各カテゴリーの日本代表、湘南ベルマーレ、ドイツ・ブンデスリーガのシュツットガルトなど、サッカーを始めてから多くの時間を「キャプテン」として過ごしてきた遠藤航。そんな遠藤が考える、「自分なりのキャプテンシー」とは?
チームが勝てないときは批判されてきた
(シュツットガルトでキャプテンをしていたとき)いざ、シーズンが始まって、若い選手が多いクラブゆえに「もっとここで集中しよう!」「しっかり練習をしよう」と言いたくなることが何度もありました。
(遠藤航・著『DUEL』)
けれど(僕は)一度も、そういったことを口にしませんでした。
理由はいろいろとあります。経験的に「悪いとき」に「喝」を入れるのは誰でもできて、逆にネガティブに働く可能性があること。何かを言うならむしろ「いいとき」に言うべきだ、と思っていたこと……。

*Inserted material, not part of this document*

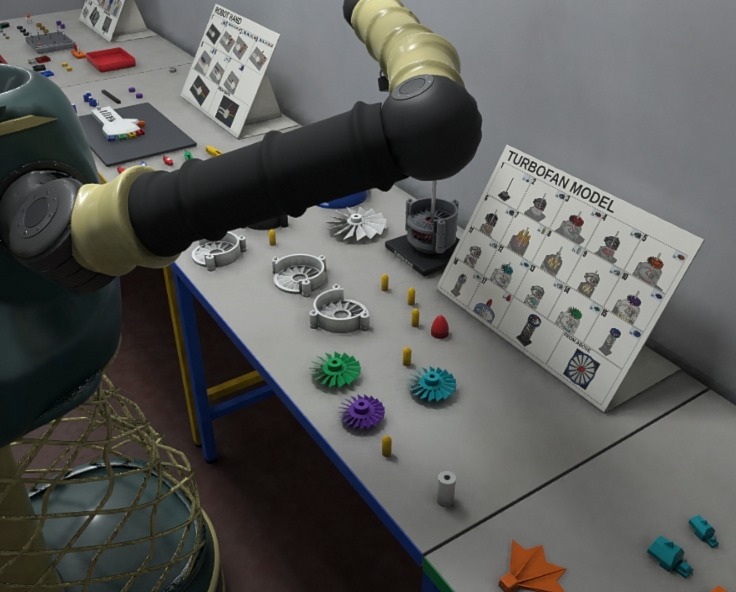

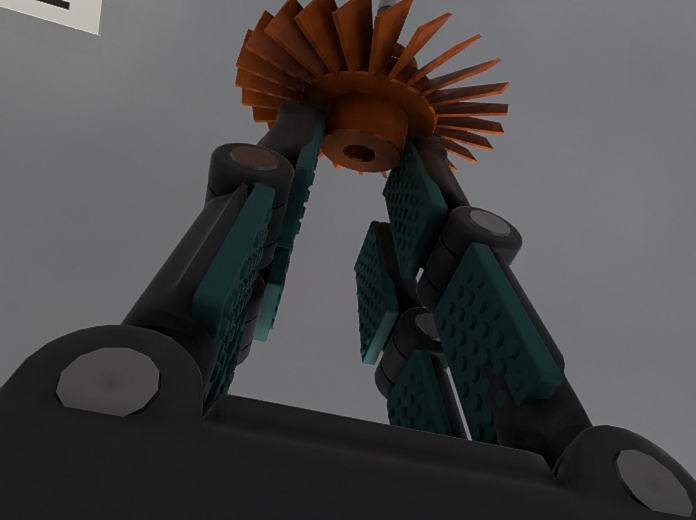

日本代表のキャプテンを務めるようになってから、「キャプテンシーについて」や「リーダーとは?」みたいな質問を受けることが増えました。
みんなで「優勝」と口を揃えて挑んだ2023年のアジアカップでベスト8どまりになった頃には、メディアやサポーターのなかでも僕のキャプテンシーが足りないという意見があった、とも聞いています。
結果が出なかったのだから、その意見は重要です。あとは、僕が変える(変わる)か、変えない(変わらない)のか……。

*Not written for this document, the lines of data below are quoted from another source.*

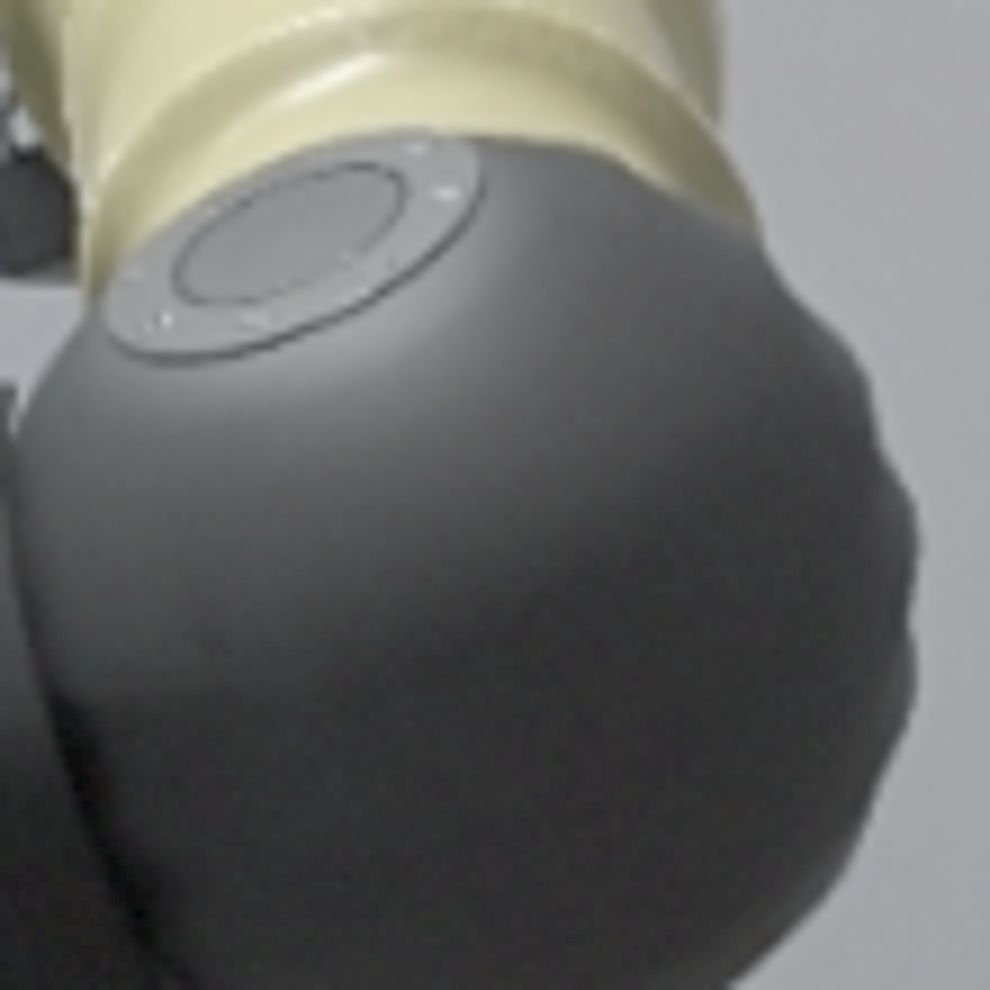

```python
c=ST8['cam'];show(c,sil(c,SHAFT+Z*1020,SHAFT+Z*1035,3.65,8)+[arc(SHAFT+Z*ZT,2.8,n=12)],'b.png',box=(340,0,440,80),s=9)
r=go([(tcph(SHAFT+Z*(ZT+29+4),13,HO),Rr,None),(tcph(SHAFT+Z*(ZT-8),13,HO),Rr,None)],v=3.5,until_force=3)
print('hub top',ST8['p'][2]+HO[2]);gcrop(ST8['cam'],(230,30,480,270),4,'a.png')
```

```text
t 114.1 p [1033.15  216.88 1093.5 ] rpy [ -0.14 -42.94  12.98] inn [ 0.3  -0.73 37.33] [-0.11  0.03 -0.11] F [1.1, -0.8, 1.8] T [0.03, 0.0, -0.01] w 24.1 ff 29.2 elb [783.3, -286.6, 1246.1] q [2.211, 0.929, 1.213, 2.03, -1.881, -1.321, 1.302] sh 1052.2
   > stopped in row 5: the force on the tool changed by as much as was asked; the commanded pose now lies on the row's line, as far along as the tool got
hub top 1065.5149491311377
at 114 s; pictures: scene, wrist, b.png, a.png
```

自分のキャプテンシーに疑問を向けられたことは、これまでもあります。冒頭に紹介した僕の本の一節は、ドイツ・ブンデスリーガのシュツットガルト時代の話。
チームがなかなか勝てず、キャプテンである僕はメディアから「もっと怒るべきだ」とか「発信力が足りない」といった批判を受けました。地元紙から直接インタビューをされたこともあります。実際に書かれたトーンと違って、話している時は「キャプテンも大変だよね」みたいな感じだったんですけどね……(苦笑)。
キャプテンの仕事はブレずに導くこと
キャプテンシーとは何か。その答えはわかりません。ただ、遠藤航なりのキャプテンシーは? と問われれば、「変わらない」ことにあるんじゃないかと思っています。
僕はサッカーを始めてからというもの、ほとんどの時間を「キャプテン」として過ごしてきました。

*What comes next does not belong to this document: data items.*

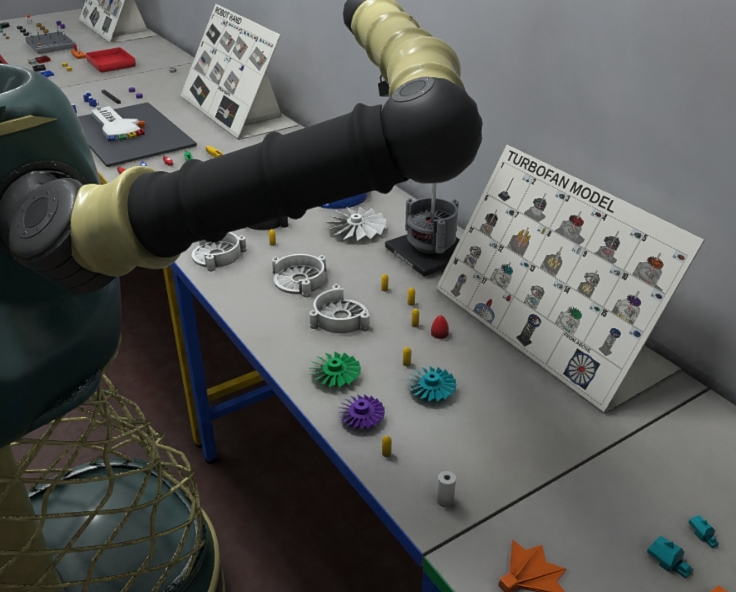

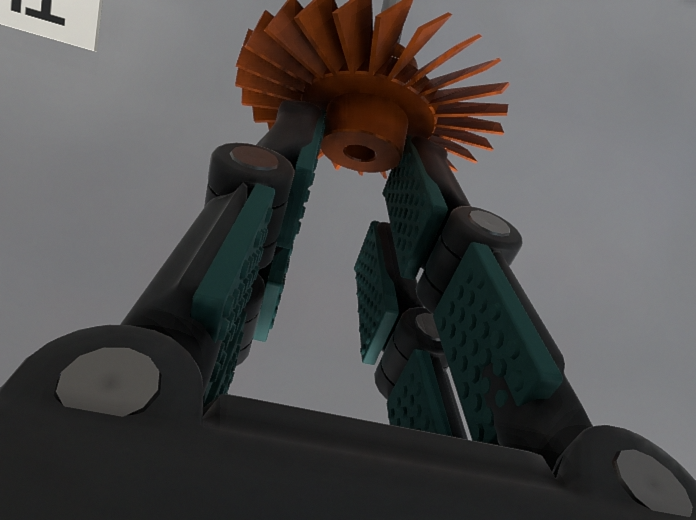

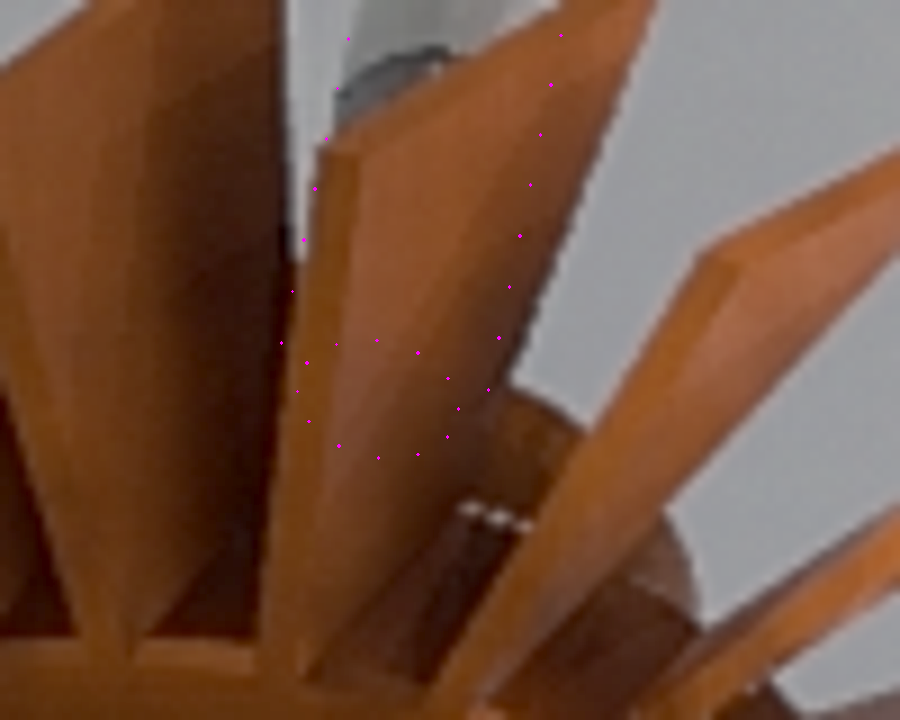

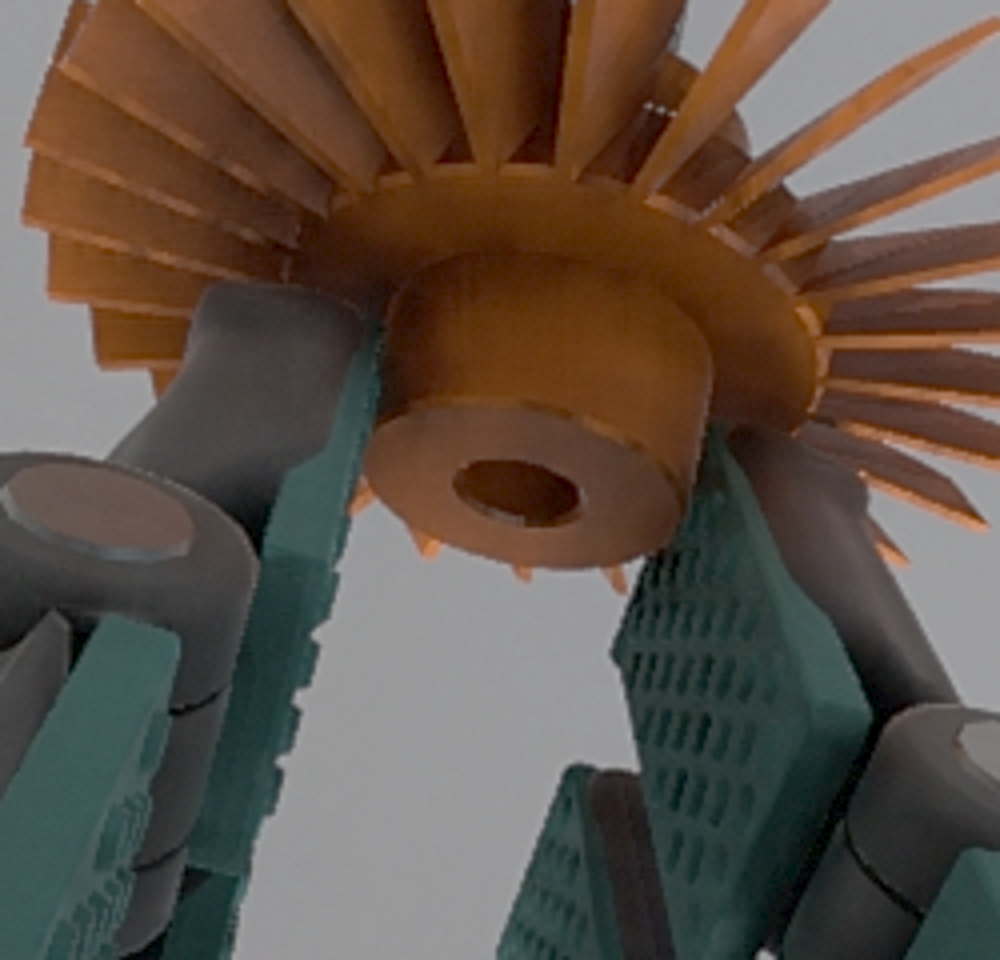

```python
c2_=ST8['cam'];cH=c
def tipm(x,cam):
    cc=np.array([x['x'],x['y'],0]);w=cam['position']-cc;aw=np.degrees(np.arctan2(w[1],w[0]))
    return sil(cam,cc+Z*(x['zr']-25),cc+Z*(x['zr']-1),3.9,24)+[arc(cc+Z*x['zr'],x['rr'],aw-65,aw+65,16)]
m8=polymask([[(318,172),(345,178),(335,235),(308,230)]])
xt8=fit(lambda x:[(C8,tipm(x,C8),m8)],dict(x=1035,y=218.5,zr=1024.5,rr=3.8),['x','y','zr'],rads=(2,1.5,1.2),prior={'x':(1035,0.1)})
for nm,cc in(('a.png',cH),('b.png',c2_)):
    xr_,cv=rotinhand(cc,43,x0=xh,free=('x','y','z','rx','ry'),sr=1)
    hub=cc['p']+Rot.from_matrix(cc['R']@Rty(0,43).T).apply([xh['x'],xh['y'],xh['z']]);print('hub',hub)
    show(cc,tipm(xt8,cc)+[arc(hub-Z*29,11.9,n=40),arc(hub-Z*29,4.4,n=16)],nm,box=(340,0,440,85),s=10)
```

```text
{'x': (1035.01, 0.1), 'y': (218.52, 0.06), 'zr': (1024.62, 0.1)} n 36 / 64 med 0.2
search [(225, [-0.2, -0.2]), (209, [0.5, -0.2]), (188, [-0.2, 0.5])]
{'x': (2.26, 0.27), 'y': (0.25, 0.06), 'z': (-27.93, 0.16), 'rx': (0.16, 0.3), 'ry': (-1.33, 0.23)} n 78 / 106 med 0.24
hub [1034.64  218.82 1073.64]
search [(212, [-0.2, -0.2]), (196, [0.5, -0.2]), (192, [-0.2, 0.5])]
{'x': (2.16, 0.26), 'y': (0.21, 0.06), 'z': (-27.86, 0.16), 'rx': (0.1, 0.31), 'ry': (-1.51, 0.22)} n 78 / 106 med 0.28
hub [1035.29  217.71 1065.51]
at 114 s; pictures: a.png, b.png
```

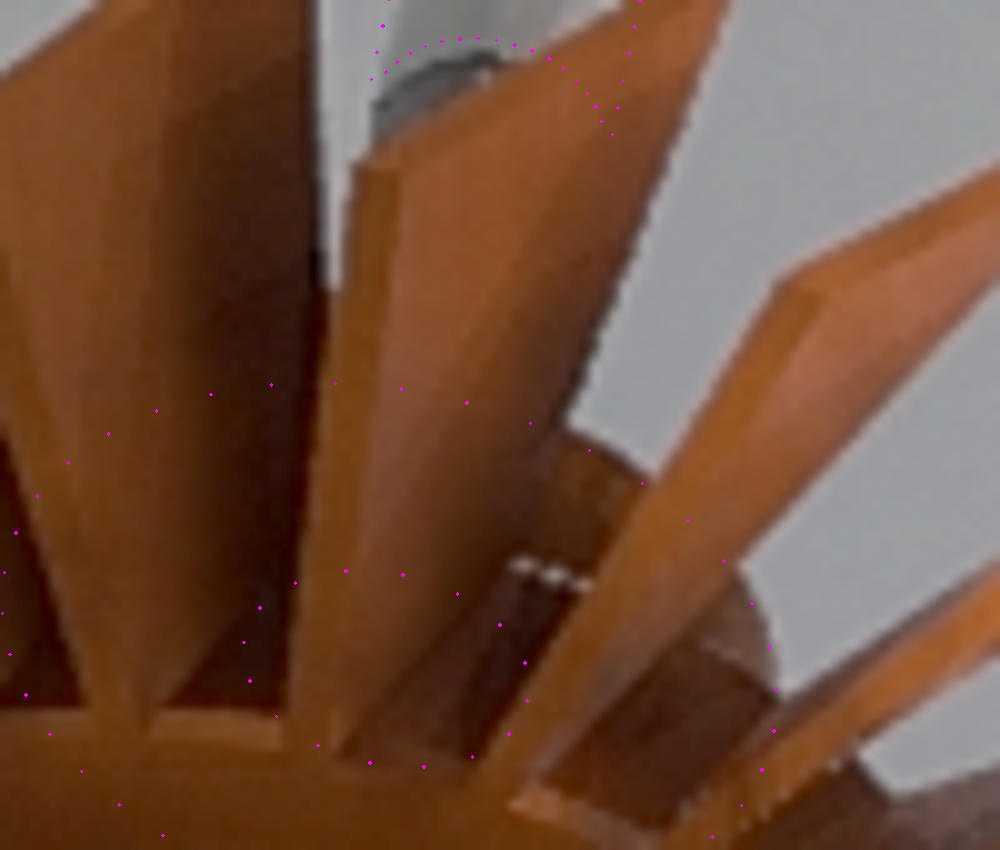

中学時代を皮切りに、各ユース世代の日本代表、Jリーグの湘南ベルマーレ、ドイツのシュツットガルト、そしてA代表……。いろんなことを経験してきて、いつからか「キャプテンは自分だ」とすら思うようになるくらい当たり前のことでした。
もちろん、「自分がキャプテンじゃなきゃ嫌だ!」と思うようなことはありません。でも、たとえば(吉田)麻也さんがメンバーからいなくなった日本代表の発表を目にしたときは、「俺がやるよな」と感じていたことは確かです。
そのくらいずっとキャプテンをやってきたので、左腕にキャプテンの腕章があり、ピッチを先頭で歩くことがしっくりきます。単純にカッコいいと思うし、誰もが憧れている立場にいられる幸福感があります。
だから、簡単に変わってはいけないと思うんです。
ブレないともいうけど、チーム状況が悪い、うまくいかない、という理由でいきなり何かを変えることは「絶対に必要なキャプテンの仕事」だとは思えない。
そこは二者択一ではなくて、変わることが必要なときもあるし、そうじゃないときもあるということ。
今の日本代表は、本当に選手の質が高い。ただ、ワールドカップ優勝という目標がある限り、選手個々のレベルアップは欠かせません。
キャプテンとして選手の信頼を高めつつ、コミュニケーションを増やしながら「優勝」という目標を変えず、ブレさせない方向へ導いていく。それが僕の仕事だと思っています。
遠藤航/Wataru Endo
1993年生まれ。2010年に湘南ベルマーレに加入後、浦和レッズを経て海外に。ベルギー、ドイツでキャリアを積み、イングランド・プレミアリーグの名門リバプールの中心選手として活躍する。1対1の強さに定評のあるミッドフィルダー。サッカー日本代表のキャプテンも務めている。著書に『DUEL』などがある。